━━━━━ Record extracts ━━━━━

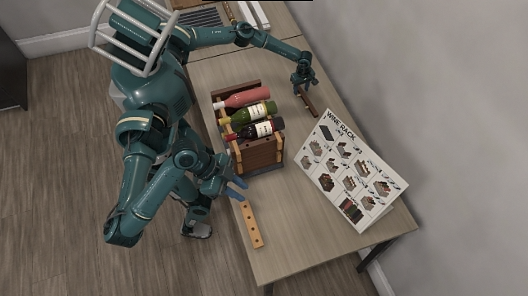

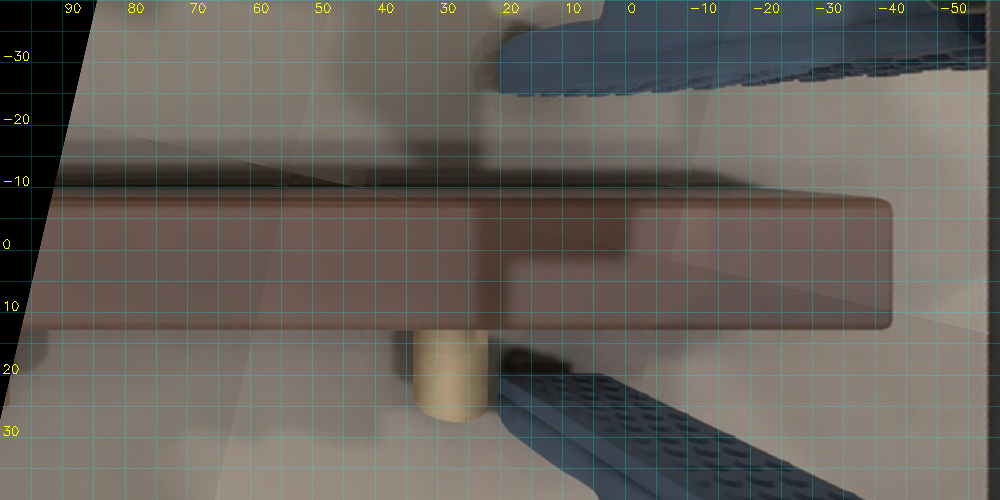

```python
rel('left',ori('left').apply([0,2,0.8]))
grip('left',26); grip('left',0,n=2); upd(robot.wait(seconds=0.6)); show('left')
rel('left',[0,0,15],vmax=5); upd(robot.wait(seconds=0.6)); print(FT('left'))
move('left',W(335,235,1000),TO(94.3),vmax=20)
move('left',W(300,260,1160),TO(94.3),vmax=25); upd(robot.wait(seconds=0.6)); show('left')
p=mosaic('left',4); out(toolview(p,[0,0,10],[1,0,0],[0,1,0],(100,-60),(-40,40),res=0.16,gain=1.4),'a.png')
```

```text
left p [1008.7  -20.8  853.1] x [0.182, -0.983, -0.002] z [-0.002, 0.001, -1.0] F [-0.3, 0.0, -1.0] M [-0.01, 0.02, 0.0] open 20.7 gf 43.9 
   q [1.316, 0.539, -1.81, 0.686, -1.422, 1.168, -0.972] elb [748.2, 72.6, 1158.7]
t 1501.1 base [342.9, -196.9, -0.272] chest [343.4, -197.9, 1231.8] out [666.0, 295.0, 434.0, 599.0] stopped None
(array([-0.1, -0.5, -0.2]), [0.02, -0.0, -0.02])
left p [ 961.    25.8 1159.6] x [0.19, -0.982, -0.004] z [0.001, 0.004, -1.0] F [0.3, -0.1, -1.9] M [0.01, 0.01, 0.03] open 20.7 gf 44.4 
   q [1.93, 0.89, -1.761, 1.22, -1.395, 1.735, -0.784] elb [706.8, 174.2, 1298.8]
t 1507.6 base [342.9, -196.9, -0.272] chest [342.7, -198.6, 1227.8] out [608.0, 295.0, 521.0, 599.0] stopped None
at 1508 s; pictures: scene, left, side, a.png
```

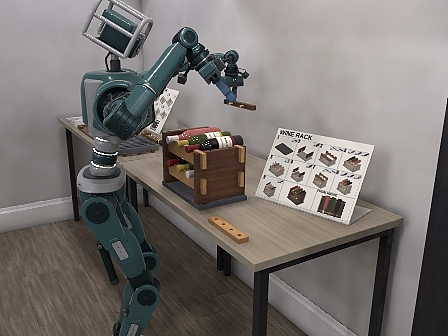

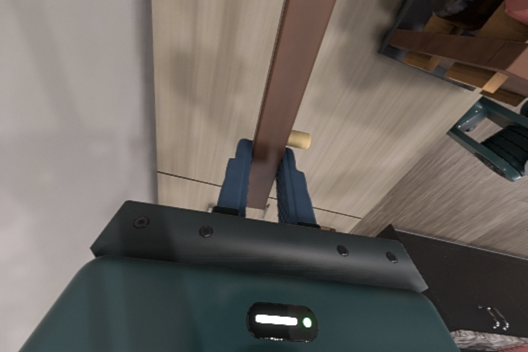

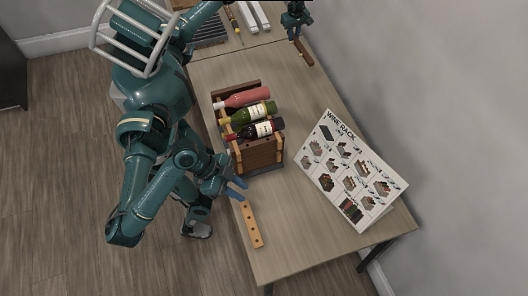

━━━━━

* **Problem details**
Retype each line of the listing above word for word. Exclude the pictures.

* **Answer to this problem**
```python
rel('left',ori('left').apply([0,2,0.8]))
grip('left',26); grip('left',0,n=2); upd(robot.wait(seconds=0.6)); show('left')
rel('left',[0,0,15],vmax=5); upd(robot.wait(seconds=0.6)); print(FT('left'))
move('left',W(335,235,1000),TO(94.3),vmax=20)
move('left',W(300,260,1160),TO(94.3),vmax=25); upd(robot.wait(seconds=0.6)); show('left')
p=mosaic('left',4); out(toolview(p,[0,0,10],[1,0,0],[0,1,0],(100,-60),(-40,40),res=0.16,gain=1.4),'a.png')
```

```text
left p [1008.7  -20.8  853.1] x [0.182, -0.983, -0.002] z [-0.002, 0.001, -1.0] F [-0.3, 0.0, -1.0] M [-0.01, 0.02, 0.0] open 20.7 gf 43.9 
   q [1.316, 0.539, -1.81, 0.686, -1.422, 1.168, -0.972] elb [748.2, 72.6, 1158.7]
t 1501.1 base [342.9, -196.9, -0.272] chest [343.4, -197.9, 1231.8] out [666.0, 295.0, 434.0, 599.0] stopped None
(array([-0.1, -0.5, -0.2]), [0.02, -0.0, -0.02])
left p [ 961.    25.8 1159.6] x [0.19, -0.982, -0.004] z [0.001, 0.004, -1.0] F [0.3, -0.1, -1.9] M [0.01, 0.01, 0.03] open 20.7 gf 44.4 
   q [1.93, 0.89, -1.761, 1.22, -1.395, 1.735, -0.784] elb [706.8, 174.2, 1298.8]
t 1507.6 base [342.9, -196.9, -0.272] chest [342.7, -198.6, 1227.8] out [608.0, 295.0, 521.0, 599.0] stopped None
at 1508 s; pictures: scene, left, side, a.png
```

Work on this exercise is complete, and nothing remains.